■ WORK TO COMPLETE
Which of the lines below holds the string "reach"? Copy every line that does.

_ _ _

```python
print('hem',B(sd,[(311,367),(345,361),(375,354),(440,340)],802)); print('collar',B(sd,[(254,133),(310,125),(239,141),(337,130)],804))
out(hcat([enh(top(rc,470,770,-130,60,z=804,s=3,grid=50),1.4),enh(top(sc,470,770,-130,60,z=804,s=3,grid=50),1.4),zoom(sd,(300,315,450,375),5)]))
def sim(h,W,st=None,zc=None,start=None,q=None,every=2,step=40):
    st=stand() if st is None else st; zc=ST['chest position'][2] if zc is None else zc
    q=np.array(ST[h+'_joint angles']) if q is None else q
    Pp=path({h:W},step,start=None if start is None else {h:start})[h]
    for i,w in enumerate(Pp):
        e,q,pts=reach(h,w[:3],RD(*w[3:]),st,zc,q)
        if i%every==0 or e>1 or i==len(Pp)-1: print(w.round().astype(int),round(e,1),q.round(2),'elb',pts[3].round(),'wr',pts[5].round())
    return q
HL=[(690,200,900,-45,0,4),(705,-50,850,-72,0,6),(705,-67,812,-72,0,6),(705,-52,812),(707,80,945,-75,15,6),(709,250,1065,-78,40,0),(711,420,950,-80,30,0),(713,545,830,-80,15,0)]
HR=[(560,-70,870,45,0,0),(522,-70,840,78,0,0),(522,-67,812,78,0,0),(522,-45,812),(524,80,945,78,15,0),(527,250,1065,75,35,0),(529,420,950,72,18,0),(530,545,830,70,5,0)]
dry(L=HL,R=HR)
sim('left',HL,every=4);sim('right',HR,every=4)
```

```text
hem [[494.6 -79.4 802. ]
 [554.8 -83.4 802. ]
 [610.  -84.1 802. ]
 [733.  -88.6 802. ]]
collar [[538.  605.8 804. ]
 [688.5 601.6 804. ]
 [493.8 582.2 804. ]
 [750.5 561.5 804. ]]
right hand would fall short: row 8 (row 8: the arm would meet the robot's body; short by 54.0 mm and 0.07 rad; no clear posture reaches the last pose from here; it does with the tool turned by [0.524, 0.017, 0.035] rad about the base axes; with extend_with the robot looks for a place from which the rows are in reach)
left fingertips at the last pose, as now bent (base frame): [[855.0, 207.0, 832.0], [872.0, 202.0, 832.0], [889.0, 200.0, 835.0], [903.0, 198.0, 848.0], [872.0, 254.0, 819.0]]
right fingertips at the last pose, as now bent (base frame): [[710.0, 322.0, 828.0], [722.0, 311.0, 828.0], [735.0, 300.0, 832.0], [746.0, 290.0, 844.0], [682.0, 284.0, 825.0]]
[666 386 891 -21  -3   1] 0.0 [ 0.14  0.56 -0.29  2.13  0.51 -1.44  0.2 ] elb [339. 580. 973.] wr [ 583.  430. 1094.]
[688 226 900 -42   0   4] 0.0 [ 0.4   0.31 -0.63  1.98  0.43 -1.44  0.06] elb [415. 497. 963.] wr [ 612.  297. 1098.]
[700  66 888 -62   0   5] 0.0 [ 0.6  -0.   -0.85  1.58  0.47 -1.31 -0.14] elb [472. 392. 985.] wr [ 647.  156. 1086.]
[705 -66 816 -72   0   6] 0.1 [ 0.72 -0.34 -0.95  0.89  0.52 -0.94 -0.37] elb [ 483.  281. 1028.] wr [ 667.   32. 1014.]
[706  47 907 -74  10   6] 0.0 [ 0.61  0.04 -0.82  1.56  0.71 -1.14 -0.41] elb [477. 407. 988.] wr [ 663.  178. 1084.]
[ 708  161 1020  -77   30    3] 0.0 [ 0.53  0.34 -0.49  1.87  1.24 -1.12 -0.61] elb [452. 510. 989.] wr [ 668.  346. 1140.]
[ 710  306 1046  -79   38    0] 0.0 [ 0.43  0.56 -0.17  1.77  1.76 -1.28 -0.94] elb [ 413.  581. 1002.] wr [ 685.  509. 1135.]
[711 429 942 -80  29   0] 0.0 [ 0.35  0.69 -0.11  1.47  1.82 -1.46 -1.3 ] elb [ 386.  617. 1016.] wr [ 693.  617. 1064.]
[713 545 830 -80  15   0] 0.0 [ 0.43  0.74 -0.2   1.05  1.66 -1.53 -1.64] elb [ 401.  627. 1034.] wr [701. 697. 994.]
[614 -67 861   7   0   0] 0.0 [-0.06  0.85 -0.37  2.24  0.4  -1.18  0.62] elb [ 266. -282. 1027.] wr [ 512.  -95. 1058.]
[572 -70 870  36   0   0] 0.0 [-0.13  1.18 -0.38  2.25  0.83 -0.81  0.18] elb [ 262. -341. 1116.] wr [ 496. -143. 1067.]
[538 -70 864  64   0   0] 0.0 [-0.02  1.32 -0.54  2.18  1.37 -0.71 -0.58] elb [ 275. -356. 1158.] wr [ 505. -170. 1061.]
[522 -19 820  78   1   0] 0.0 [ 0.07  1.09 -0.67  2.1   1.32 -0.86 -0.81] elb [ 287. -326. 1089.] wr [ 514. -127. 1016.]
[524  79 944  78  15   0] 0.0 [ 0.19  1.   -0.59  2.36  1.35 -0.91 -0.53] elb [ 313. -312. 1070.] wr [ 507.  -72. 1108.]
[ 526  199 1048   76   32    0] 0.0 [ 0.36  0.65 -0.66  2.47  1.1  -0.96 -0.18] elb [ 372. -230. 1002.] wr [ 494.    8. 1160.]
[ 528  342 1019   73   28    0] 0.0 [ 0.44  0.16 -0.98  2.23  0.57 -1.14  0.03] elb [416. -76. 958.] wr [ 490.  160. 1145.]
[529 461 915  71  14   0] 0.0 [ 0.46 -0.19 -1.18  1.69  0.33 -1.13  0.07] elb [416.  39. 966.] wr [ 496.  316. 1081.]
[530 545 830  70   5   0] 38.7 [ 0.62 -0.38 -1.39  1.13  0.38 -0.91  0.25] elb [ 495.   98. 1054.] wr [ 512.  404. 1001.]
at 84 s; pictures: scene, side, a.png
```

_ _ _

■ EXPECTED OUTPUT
        e,q,pts=reach(h,w[:3],RD(*w[3:]),st,zc,q)
right hand would fall short: row 8 (row 8: the arm would meet the robot's body; short by 54.0 mm and 0.07 rad; no clear posture reaches the last pose from here; it does with the tool turned by [0.524, 0.017, 0.035] rad about the base axes; with extend_with the robot looks for a place from which the rows are in reach)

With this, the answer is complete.